Joder. Nunca eso de "cabalgar las contradicciones" tuvo tanto sentido para mí. Qué difícil es todo.
Podía ser peor.
Curiosamente (quién me lo iba a decir), y tras muchas dudas y
reflexiones, la estrategia sindical "oficialista" resulta ser la que más me convence:
huelgas parciales como elemento de presión y evaluación crítica (pero
también realista) de las condiciones en las que volvemos a las aulas.

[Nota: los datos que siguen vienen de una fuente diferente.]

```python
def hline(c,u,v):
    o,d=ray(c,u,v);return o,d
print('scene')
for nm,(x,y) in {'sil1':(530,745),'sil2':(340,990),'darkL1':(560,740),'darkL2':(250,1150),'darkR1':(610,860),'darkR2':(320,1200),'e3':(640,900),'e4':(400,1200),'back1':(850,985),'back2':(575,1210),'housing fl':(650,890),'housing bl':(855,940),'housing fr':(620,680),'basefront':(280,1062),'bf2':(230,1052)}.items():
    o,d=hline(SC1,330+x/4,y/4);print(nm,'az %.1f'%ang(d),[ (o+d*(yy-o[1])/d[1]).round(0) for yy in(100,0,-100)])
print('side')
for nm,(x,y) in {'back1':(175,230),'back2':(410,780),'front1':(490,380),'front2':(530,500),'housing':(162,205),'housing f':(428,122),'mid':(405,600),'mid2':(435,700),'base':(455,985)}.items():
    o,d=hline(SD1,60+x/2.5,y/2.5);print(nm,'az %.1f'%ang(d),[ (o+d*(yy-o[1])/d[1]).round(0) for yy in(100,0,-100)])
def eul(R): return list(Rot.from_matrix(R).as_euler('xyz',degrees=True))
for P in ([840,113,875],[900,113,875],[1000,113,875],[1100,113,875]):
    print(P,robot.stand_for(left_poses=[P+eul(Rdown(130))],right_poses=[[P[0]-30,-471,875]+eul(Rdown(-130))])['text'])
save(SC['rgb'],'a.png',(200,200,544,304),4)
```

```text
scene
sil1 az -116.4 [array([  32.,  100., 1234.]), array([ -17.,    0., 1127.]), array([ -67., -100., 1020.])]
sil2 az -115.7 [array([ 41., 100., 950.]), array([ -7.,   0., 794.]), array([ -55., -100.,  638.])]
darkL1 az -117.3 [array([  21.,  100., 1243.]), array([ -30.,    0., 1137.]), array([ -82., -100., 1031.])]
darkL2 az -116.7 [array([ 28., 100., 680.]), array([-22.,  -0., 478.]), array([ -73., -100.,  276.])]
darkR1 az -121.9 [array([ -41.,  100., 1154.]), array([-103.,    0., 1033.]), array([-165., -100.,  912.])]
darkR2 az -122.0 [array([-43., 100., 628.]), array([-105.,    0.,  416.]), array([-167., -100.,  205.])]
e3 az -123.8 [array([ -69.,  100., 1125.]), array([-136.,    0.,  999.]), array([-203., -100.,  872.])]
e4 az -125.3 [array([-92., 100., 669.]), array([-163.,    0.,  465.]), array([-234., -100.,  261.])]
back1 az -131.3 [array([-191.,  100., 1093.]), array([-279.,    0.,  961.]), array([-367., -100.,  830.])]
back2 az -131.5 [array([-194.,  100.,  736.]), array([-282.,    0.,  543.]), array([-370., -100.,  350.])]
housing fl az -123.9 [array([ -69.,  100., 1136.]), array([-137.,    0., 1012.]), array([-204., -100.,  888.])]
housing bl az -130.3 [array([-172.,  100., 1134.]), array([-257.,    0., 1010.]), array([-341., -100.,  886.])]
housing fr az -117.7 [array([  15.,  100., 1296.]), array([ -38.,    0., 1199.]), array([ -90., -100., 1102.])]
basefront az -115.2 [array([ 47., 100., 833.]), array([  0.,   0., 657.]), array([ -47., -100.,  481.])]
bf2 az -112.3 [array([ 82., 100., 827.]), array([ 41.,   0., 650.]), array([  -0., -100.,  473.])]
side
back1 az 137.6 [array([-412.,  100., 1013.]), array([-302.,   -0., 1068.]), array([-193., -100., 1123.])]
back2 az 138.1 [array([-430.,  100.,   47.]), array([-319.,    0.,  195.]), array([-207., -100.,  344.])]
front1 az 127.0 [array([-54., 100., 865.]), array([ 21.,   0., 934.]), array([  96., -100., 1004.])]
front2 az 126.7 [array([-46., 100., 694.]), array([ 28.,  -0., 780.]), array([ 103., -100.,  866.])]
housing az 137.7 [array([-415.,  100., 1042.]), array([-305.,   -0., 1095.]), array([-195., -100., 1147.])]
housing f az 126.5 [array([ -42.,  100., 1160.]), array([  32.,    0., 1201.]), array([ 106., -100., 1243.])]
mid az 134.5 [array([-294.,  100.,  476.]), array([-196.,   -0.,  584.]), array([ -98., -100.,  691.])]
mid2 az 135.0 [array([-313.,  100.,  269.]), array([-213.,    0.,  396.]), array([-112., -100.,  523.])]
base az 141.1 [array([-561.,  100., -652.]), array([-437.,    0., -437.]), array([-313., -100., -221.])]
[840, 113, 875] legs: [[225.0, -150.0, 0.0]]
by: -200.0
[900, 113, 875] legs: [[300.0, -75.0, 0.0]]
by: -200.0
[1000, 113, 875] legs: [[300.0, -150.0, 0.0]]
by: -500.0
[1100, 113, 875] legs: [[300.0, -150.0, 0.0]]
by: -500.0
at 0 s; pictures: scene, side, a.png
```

Presión para que las promesas de refuerzos docentes se cumplan y para que que el curso
2020-2021 pueda avanzar presencialmente como sea.
No podemos abandonar
completamente en el momento más complicado de sus vidas educativas a
nuestros alumnos ni a sus familias, tenemos que intentar la
presencialidad (o esa trampa que supone la semipresencialidad) mientras la situación general de salud lo permita. No podemos defender en
septiembre la no reapertura de las aulas sin reflexionar sobre las
consecuencias reales de ello. Si ya la teledocencia fue inútil en el
último trimestre del curso pasado pensar en ella como posibilidad real con alumnos a los que no conocemos es un mal chiste. Y defender que lo
que se busca con la huelga indefinida en estos momentos es una (siempre
necesaria) reducción de ratio por motivos de salud cuando debería ser
por motivos de equidad social solo pone de manifiesto el porqué real de
este movimiento docente.
El posible cierre de los centros educativos debe ser paralelo a un confinamiento
general. Reniego de nuestra supuesta excepcionalidad y, en todo caso,
defiendo que serán nuestros gobernantes los que en un momento dado, ante
un riesgo real, terminarán
clausurándonos por miedo a los padres.
Tenemos que seguir acumulando
la rabia para batallas futuras pero nadie me va a convencer a estas
alturas de que la renuncia de un profesor a dar sus clases por miedo a
contagiarse se puede traducir en una defensa instrumental de la
Enseñanza Pública. No, esto es otra cosa. Respetable. Pero es otra cosa.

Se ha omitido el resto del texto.